Several hurricane experts are predicting this year to be more active than usual. Two of the most notable experts, Philip J. Klotzbach and William M. Gray, estimate that there will be seven hurricanes, three of them Category 3 or higher.

But the Guard is likely to be called up even for weaker storms, especially in Mississippi and Louisiana, where victims of Hurricane Katrina are still living in approximately 85,000 trailers that could be toppled by winds as low as 50 miles an hour. Minimum hurricane winds are 74 miles per hour.

The lack of equipment to move those people could create serious delays.

"If another Katrina hit, it would be really, really bad," said retired Gen. Tim Powell of the Mississippi National Guard. "There is going to be a huge evacuation, even if it's a Category 1 or 2 storm.
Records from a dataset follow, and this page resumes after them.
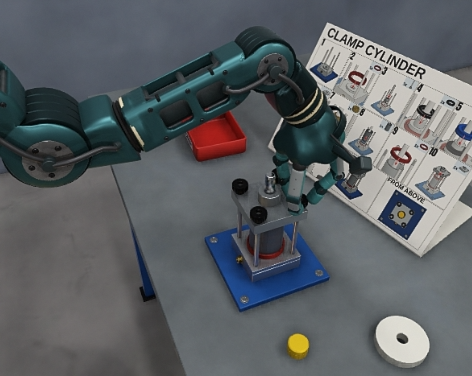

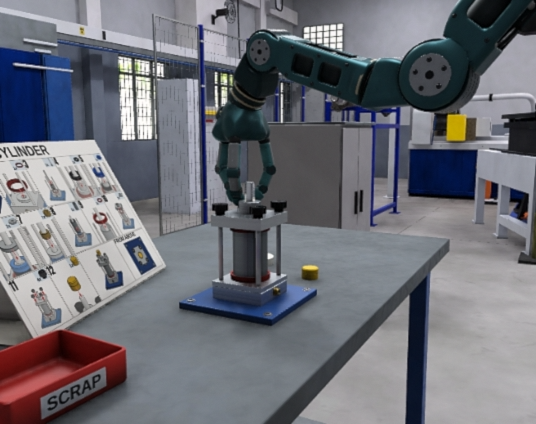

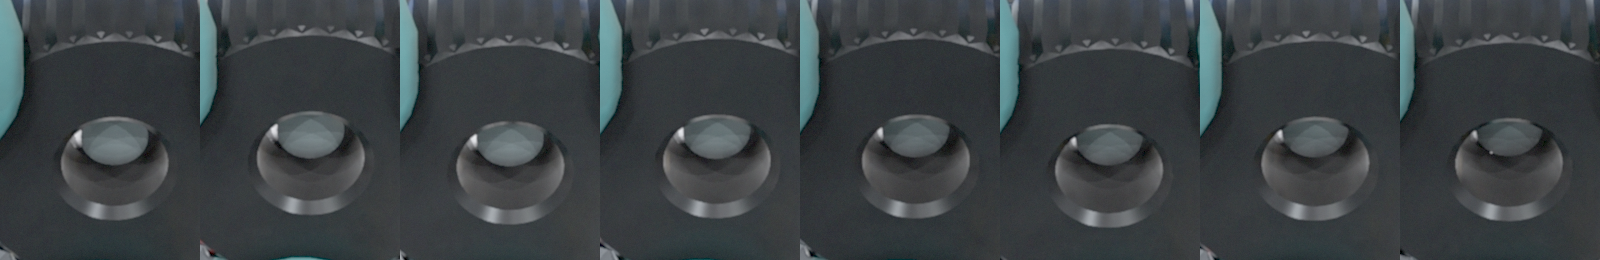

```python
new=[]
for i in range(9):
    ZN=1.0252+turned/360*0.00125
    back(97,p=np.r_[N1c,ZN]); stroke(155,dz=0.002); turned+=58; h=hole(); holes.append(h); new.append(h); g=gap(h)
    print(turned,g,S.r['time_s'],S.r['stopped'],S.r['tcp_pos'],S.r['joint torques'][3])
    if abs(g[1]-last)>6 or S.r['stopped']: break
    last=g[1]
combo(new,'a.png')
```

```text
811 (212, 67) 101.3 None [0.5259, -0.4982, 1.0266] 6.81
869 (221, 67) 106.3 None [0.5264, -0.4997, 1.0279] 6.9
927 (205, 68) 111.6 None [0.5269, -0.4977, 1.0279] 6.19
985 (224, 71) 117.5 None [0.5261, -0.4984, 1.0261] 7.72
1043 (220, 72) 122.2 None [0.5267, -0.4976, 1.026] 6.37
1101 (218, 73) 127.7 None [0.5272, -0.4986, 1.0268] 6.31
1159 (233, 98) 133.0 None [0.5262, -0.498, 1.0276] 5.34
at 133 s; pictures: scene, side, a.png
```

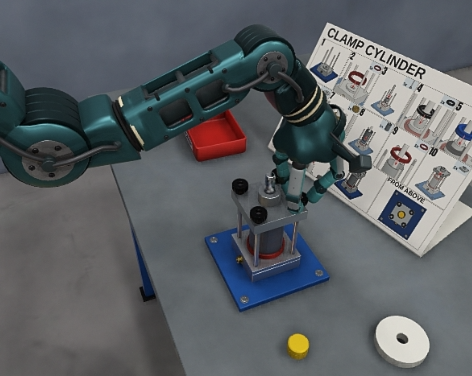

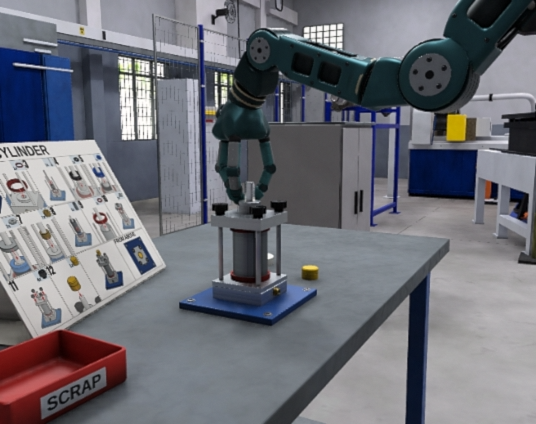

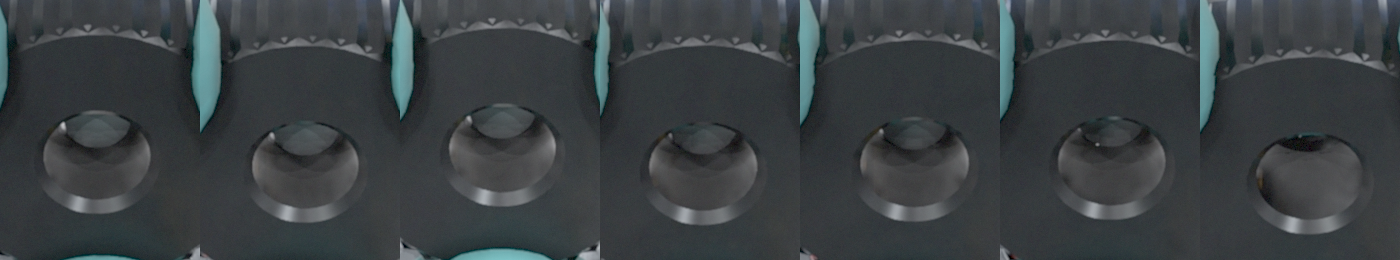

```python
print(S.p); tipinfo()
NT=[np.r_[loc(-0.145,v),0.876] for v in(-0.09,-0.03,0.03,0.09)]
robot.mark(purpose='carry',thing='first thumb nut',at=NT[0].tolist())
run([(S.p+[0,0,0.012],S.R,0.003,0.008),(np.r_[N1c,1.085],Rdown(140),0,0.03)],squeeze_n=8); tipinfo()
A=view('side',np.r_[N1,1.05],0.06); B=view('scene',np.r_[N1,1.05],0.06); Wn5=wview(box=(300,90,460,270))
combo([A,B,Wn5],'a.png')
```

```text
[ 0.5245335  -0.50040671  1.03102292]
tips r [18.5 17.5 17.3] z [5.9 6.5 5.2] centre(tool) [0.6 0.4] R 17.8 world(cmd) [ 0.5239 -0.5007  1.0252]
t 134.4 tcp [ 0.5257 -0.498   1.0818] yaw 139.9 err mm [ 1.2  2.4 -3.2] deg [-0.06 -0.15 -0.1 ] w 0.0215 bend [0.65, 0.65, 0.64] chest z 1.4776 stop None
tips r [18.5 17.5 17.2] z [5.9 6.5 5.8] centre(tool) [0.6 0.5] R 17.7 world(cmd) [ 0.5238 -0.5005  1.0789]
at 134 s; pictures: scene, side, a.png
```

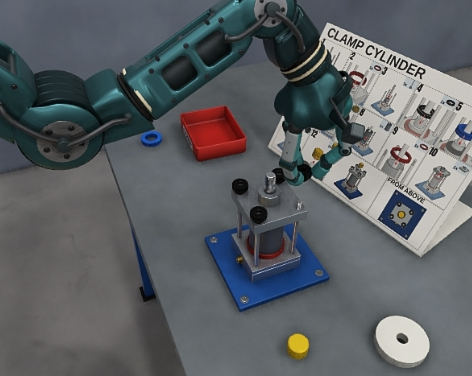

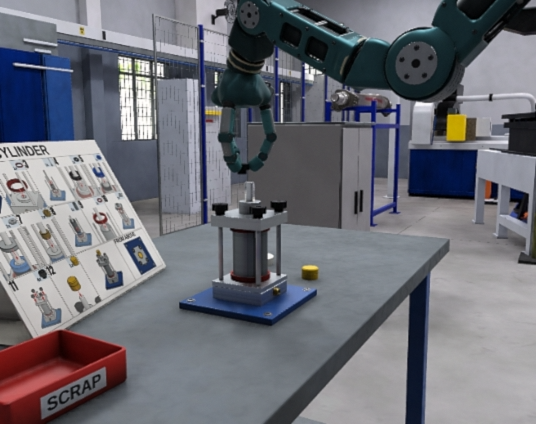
They will have to get out of those trailers."

The January GAO report said that the Defense Department had taken steps to address the equipment shortages, but that it wasn't certain that those steps could reverse the Guard's lack of readiness for large-scale disasters.

"Until the Army makes decisions as to what equipment non-deployed Army National Guard forces can expect to have on hand, it will remain unclear whether the National Guard has the equipment it needs to successfully perform its domestic missions, including responding to large-scale, multi-state events," the report said.